Bulyanhulu (Tanzania)


---------------------------------------------------------------------
                                  Q2 2003        Q2 2002        2003E
---------------------------------------------------------------------
Production                         76,712         84,165      310,000
Total cash cost / oz                $ 233          $ 203        $ 240
---------------------------------------------------------------------


- For second quarter 2003, production was 9% lower than the prior year 
period, reflecting fewer tons mined coupled with lower grades. The lower 
mining rate reflected lower equipment availability, while the lower grades 
were a result of excessive dilution and mining of incremental ore. 

- Cash costs for the quarter were higher than the prior year, reflecting the 
lower production and higher maintenance costs. 

- As announced in our July 7th press release, the Mine has appointed a new 
Vice President and General Manager, and plans to reduce the mining rate until 
the underground operation is stabilized. While their priorities will be 
reducing dilution and increasing underground equipment availability, the new 
management team will also focus on bringing down the overall cost structure 
at the operation.

- Until the underground issues have been resolved, Bulyanhulu's mining rate 
has been reduced by 34% to 2,100 tons per day, a reduction of 1,000 tons per 
day from the original plan. As a result, the Mine will not meet its original 
full year targets. Production is now expected to be 310,000 ounces (105,000 
ounces lower than plan) at a cash cost of $240 per ounce ($65 per ounce 
higher than plan).

Other Properties


---------------------------------------------------------------------
                                  Q2 2003        Q2 2002        2003E
---------------------------------------------------------------------
Production                         10,733        106,132       45,000
Total cash cost / oz                $ 153          $ 192        $ 165
---------------------------------------------------------------------


- The only mine remaining in this category in 2003 is our 33% interest in the 
Marigold Mine, which produced more gold than plan at cash costs below plan. 

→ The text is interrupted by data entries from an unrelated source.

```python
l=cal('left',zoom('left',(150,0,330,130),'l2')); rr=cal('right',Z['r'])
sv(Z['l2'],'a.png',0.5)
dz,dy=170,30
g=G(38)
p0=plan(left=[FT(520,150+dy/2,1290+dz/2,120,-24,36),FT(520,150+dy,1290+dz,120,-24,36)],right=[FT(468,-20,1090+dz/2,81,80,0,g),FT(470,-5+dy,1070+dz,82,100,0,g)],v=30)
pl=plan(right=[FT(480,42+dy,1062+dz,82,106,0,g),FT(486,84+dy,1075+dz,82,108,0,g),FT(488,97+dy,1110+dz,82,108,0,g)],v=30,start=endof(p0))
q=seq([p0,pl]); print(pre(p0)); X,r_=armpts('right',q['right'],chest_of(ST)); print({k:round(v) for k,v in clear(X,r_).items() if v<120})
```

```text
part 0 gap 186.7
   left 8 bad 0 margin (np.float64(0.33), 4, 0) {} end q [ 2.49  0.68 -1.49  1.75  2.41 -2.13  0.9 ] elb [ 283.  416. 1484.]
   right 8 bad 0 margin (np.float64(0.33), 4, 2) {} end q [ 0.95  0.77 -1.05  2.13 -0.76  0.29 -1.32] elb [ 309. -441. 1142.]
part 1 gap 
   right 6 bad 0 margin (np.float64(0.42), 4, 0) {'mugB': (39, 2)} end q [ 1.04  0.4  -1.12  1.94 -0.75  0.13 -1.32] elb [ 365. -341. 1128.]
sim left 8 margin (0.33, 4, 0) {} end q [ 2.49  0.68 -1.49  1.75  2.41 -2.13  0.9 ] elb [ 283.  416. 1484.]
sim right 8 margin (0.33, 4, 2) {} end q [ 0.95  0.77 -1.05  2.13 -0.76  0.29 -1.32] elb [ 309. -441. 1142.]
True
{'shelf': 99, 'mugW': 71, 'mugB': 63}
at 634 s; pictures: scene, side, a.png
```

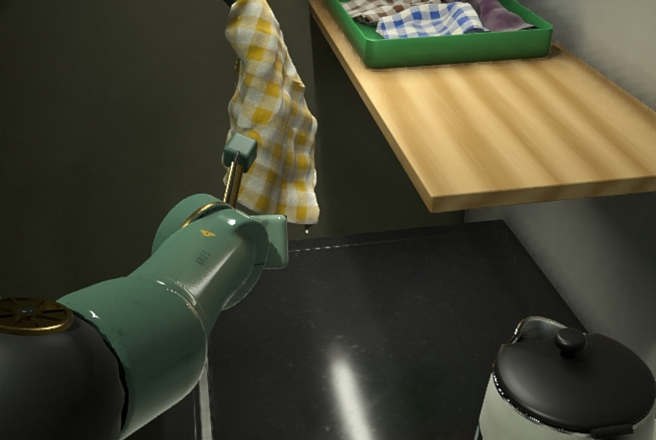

- Lower production for this category during second quarter 2003 compared to 
the year earlier quarter relates to the closure of five mines in 2002 due to 
the depletion of reserves.

PROJECT UPDATES

Alto Chicama (Peru)

During second quarter 2003, infill drilling on 50 meter centers, as well as 
step out and geotechnical drilling was completed. A geologic resource model 
is being prepared to support an updated mine plan. 

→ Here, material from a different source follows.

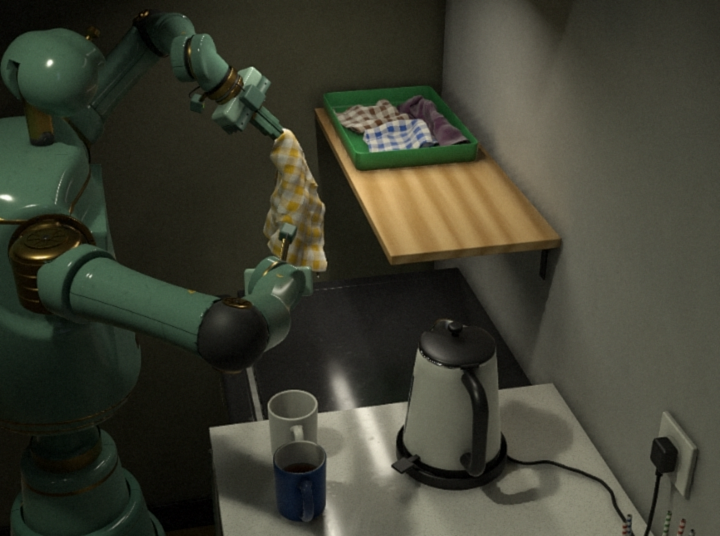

Construction of the Alto Chicama access road is scheduled to commence in 
third quarter 2003, with due diligence work on the existing power line and 
the design of a 40 kilometer new line now underway. 

Work during second quarter also focused on hydrological studies, project 
siting and basic engineering. Metallurgical tests are complete, with basic 
engineering underway for a two-stage crusher, heap leach with a Merrill-Crowe 
recovery process, similar to our Pierina Mine.

On the exploration front, drill targets were outlined during a surface 
mapping and sampling program carried out earlier this year. Drilling began on 
one of the drill targets late in the second quarter and is expected to 
continue through the balance of the year. Surface exploration will continue 
during third quarter 2003, aimed at identifying and prioritizing additional 
targets in the Alto Chicama district.

For the remainder of 2003, efforts will focus on the completion and 
submission of the Environmental Impact Statement and final feasibility study. 
The EIS is expected to be submitted in fourth quarter 2003.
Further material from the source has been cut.